サルだと思って相手を殺したらそれは殺人ではない.では幽霊だと思って槍を突き出した場合はどうなのか.これは1947年にスーダンで生じた実例だ.この事例で裁判所は,被告はまず相手が「人」だと思ったが,その後迷信により「幽霊」と考えたに過ぎないとして有罪を言い渡した.3年後,邪悪な精霊だと思って相手を殺すという同じような事例が生じ,今度は裁判所は「人を殺す」という故意を否定し無罪だとした.
カッツによると後者の判例が通常引用され,「幽霊」だと思って相手を殺した場合には殺人に問われないという理解が一般的だという.


では「魔女」だと思って殺したならどうなのか.やはりこれも事例があり,裁判所は有罪としている.
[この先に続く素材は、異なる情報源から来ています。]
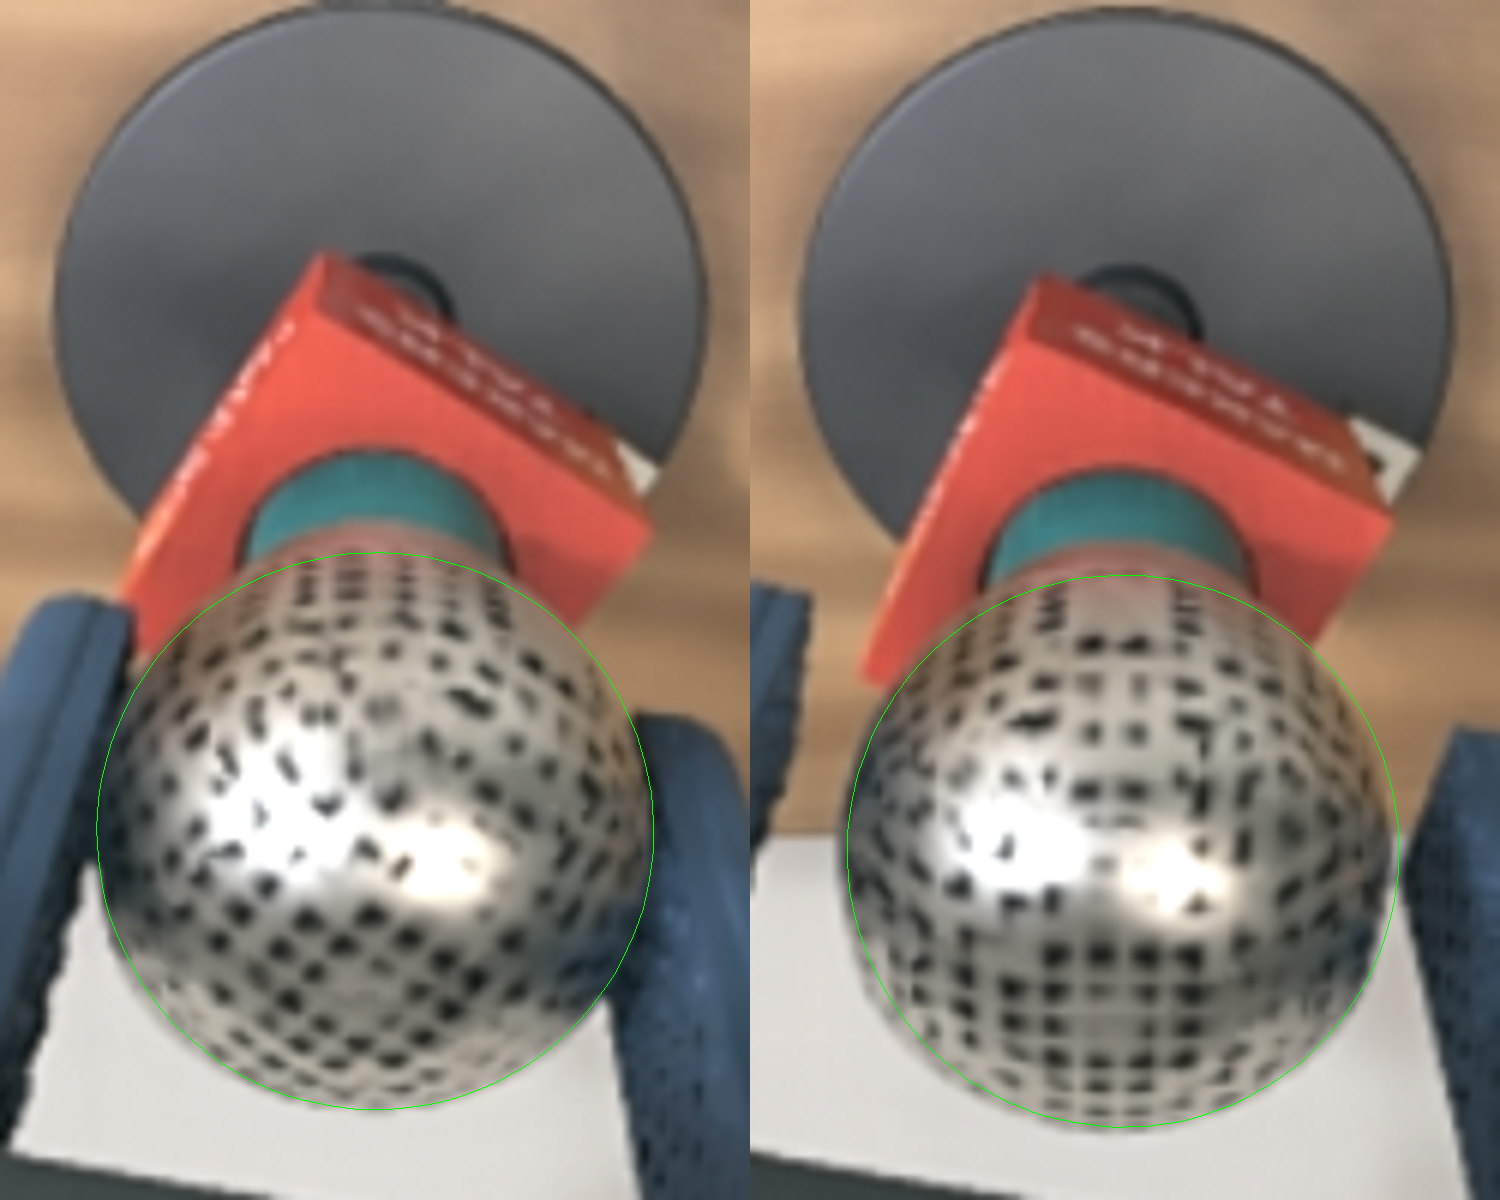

では殺そうと思っているのと別の人を殺してしまったらどうか.妻を殺そうとして毒リンゴを用意したところ娘が食べて死亡した事件で裁判所は「人」を殺そうとして「人」を殺したのだから問題はないと述べ有罪とした.この「人違いは殺人を阻却しない」という判例アメリカでは確立している.


結局これらは錯誤がポイントになる.カッツは事例を整理している.

  1. 人ではないものを殺したと思ったら人だった.
  2. ある人を殺そうとしたところ(弾がそれるなどの事情により)別の人が死んでしまった
  3. ある人を殺そうとして殺したら,別人だった.


そしてこの3のケースについては殺人であるという理解にあまり異論はないということのようだ.では1と2はどうなるのか.


<「人」でないかもしれないもの>
まず1はどう考えればいいのか
例えば「黒人は人ではない」と信じて殺したらどうか.
これは「事実の錯誤」か「法律の錯誤」かという形で議論される問題でもある.(アイルランド人が人と扱われるかどうかは法律の錯誤,ブタが人かどうかは事実の錯誤)しかしこの区別は実はわかりにくいしあいまいだ.


カッツはグランヴィル・ウィリアムズのテストを紹介している.それは立法者が考えた「人」と一致しているかどうかで判断するというものだ.ウィリアムズに従えば,立法者が魔女を「人」と考えたかどうかが問題になる.これが幽霊と魔女を分ける境界ということだ.
しかしそうすると,「魔力を持つ女」だと思えば殺人になり「女の形をした魔物」だと思えば殺人ではないことになる.


さらにウィリアムズのテストには批判がある.
結局ウィリアムズが言っているのは,もし被告の想像が正しいとして,それが「人」なのかどうかを判断しろといっていることになる.つまり仮想の世界の物事を判断しろというわけだ.しかし非論理的なものがいる世界は非論理的であり得るのだ.ある人が,「隣人は人の形をしているが,実はロバなのだ」と信じて殺したのだと主張した場合にそれはどう判断されるのだろうか.
あるいは,魔法がある世界で,「妻に死の呪いの魔法をかけられた.妻を助けるにはこの方法しかない」と信じて魔法使いを殺した場合には,その世界の立法者はこれに正当防衛を認めるだろうか.


<結果の相違>
2のケースにも問題はある.

アメリカの法廷はこのような場合おおむね有罪とする.要するに「人」を殺そうとして「人」が死んだのだというわけだ.
ドイツは異なる.殺そうと思った人に弾は当たっていない.だから殺人未遂に過ぎない.殺そうと思っていなかった人に弾が当たったとしても殺そうという意思はなかった.だからせいぜい過失致死だというわけだ.日本では学説に争いはあるようだが,判例はおおむねアメリカと同じようであり,「人」を殺そうとして「人」が死んだのであれば殺人罪が適用できるとしているようである.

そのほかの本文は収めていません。